Philadelphia, US – August 29, 2005 – Shire Pharmaceuticals Inc. announced today that Health Canada, the Canadian drug regulatory agency, reinstated marketing authorization of ADDERALL XR® (mixed salts of a single-entity amphetamine product) in Canada for the treatment of attention deficit hyperactivity disorder (ADHD), effective Friday, August 26, 2005. The reinstatement follows the recommendation from the New Drug Committee (NDC), which Health Canada appointed at Shire’s request to review the drug's safety. The NDC is comprised of three highly qualified, independent experts in the fields of pediatric cardiology, pediatric development and behavioral problems, and pharmacoepidemiology.
“Following a comprehensive review of the safety data on ADDERALL XR, Health Canada has decided that ADDERALL XR will return to the Canadian market,” said Raymond Pratt, M.D., Vice President, Global Clinical Medicine, Shire Pharmaceuticals Inc. “Shire has stood behind the safety of ADDERALL XR and is very pleased that Health Canada responded to the advice of experts and concluded that this medication should be available to patients in Canada again. ADDERALL XR is effective and generally well-tolerated when prescribed and administered as recommended and the reinstatement benefits both patients and physicians in Canada who depend on this medication.”
Health Canada’s announcement occurs less than one month after the US Food and Drug Administration (FDA) confirmed the safety and efficacy of ADDERALL XR by expanding the pediatric and adult indication to include the treatment of adolescents aged 13 to 17 with ADHD. ADDERALL XR is currently the most commonly prescribed brand of ADHD medication in the United States.

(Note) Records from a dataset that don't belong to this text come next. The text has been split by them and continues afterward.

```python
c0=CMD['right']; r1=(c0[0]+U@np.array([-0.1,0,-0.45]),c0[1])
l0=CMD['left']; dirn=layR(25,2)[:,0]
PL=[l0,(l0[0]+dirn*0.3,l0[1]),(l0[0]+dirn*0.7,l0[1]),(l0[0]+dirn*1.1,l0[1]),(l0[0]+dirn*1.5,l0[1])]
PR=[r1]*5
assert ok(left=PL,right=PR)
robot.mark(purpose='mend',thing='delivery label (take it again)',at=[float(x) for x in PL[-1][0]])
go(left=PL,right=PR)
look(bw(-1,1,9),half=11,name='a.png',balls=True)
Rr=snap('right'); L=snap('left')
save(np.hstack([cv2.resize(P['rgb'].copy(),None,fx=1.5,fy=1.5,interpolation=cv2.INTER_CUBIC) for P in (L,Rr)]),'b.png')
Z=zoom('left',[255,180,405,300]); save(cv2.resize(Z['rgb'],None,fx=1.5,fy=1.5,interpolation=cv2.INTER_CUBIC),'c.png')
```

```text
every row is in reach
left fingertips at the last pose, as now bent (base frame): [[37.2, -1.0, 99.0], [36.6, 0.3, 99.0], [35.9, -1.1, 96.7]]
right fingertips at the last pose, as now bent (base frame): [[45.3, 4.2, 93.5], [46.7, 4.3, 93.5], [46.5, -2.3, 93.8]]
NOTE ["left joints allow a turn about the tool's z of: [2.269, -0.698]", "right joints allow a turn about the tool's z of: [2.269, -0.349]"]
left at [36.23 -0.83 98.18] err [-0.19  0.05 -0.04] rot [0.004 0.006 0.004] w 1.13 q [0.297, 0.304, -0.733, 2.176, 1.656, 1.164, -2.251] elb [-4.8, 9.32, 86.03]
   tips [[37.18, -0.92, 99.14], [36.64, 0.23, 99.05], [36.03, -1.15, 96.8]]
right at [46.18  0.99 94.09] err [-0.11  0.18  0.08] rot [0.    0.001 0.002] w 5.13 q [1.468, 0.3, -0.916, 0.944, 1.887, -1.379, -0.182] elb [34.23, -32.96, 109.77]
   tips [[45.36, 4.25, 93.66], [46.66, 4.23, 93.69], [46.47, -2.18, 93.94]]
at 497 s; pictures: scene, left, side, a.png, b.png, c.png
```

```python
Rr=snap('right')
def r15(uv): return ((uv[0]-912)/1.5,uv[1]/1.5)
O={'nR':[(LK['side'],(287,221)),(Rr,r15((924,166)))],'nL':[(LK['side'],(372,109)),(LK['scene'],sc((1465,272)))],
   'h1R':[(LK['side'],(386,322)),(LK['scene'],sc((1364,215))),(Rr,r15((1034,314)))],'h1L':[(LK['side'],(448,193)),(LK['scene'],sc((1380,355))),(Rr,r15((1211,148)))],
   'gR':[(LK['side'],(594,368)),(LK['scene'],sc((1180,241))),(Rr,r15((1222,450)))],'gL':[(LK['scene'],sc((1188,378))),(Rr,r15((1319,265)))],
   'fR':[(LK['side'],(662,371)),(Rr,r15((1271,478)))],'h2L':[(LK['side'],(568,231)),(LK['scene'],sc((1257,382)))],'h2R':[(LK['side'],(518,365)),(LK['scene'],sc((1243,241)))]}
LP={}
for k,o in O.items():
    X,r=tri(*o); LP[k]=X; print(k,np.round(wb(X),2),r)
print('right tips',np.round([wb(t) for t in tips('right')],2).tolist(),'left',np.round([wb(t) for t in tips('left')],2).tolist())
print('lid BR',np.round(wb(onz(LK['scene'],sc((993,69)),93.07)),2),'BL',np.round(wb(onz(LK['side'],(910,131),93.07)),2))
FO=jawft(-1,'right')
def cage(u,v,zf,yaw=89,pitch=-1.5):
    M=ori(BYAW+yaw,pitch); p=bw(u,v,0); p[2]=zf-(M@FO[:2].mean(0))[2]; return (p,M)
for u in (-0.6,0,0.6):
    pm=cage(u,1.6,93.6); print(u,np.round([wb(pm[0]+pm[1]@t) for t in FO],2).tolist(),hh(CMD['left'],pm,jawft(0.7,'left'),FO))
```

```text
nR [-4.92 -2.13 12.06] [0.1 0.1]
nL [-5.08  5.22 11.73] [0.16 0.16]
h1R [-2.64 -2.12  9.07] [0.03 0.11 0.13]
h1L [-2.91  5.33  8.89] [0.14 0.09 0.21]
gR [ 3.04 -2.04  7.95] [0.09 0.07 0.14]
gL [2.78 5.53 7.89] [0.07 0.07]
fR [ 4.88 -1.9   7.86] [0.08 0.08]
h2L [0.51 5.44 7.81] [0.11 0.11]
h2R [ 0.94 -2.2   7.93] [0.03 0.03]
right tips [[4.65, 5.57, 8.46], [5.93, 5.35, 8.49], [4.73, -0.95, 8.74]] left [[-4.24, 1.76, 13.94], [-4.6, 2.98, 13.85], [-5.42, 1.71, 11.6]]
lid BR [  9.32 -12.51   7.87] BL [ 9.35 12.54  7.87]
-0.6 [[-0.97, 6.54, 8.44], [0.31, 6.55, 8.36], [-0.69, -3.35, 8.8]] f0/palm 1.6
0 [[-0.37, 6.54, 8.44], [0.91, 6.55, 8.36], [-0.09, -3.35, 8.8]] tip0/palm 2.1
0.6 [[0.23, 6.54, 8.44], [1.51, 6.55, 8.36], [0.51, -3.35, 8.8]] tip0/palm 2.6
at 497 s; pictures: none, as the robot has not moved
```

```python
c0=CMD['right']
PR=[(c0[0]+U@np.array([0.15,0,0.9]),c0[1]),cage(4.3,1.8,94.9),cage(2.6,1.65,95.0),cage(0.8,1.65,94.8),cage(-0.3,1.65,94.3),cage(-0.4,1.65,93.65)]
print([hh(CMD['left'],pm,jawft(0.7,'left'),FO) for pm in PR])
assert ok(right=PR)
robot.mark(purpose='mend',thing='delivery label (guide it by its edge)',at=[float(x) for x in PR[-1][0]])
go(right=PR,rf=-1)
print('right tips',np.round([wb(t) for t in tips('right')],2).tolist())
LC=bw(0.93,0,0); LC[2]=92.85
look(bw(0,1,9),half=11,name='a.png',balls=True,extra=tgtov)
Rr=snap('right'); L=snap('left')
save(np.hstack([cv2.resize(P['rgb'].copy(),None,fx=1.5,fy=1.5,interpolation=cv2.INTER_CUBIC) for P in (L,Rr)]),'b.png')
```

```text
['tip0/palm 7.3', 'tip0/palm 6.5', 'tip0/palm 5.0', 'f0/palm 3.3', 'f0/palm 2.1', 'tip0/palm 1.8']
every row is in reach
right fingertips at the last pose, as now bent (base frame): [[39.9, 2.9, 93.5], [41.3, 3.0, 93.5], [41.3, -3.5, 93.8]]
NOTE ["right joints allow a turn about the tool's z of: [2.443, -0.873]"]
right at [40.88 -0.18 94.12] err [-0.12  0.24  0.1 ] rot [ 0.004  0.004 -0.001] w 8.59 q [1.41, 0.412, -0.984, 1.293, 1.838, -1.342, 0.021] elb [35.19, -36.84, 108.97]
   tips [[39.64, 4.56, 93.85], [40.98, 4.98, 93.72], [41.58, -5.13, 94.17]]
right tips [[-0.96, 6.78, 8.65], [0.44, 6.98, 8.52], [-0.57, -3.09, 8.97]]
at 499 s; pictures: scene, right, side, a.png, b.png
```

“The return of this medication provides Canadian health care professionals with an effective treatment option for patients who suffer from the symptoms of ADHD,” stated Joseph Biederman, M.D., Harvard Medical School, Boston, Massachusetts. “Amphetamines have been used medically for almost 70 years. If untreated, the symptoms of ADHD often continue past childhood into adolescence and adulthood, where they can significantly impact an individual's family, academic performance, job and overall quality of life.”
The NDC recommendation for the reinstatement of ADDERALL XR in Canada, supported by both Health Canada and Shire, includes revisions to the product monograph and patient leaflet that Shire previously proposed in November 2004 to make it consistent with the US package insert. A product monograph is the Canadian equivalent of a US package insert required by the FDA.
Health Canada approved ADDERALL XR in January 2004 but suspended marketing authorization in February 2005 because of concerns about the drug’s safety. Following this action, the US FDA posted a statement on its Web site confirming that “FDA does not feel that any immediate changes are warranted in the FDA labelling or approved use of this drug based upon its preliminary understanding of Health Canada's analyses of adverse event reports and FDA's own knowledge and assessment of the reports received by the agency.”
Since 1996, over 43 million prescriptions have been written for branded Adderall or Adderall XR.
ADHD affects approximately 3 to 7 percent of all school-age children and is considered the most commonly diagnosed psychiatric disorder in children and adolescents. ADHD can have a profound effect on a child’s quality of life and can be serious enough to interfere beyond academics, leading to problems maintaining friendships, difficulties focusing on sports or other after-school activities, and challenges in relating well with other family members.
Untreated ADHD has long-term adverse effects on academic performance, vocational success and social-emotional development. Evidence also suggests that many with untreated ADHD may be at risk for other problems, such as drug abuse, anti-social behavior and poor self-esteem. As they age, up to 65 percent of adolescents with ADHD may still exhibit symptoms into adulthood.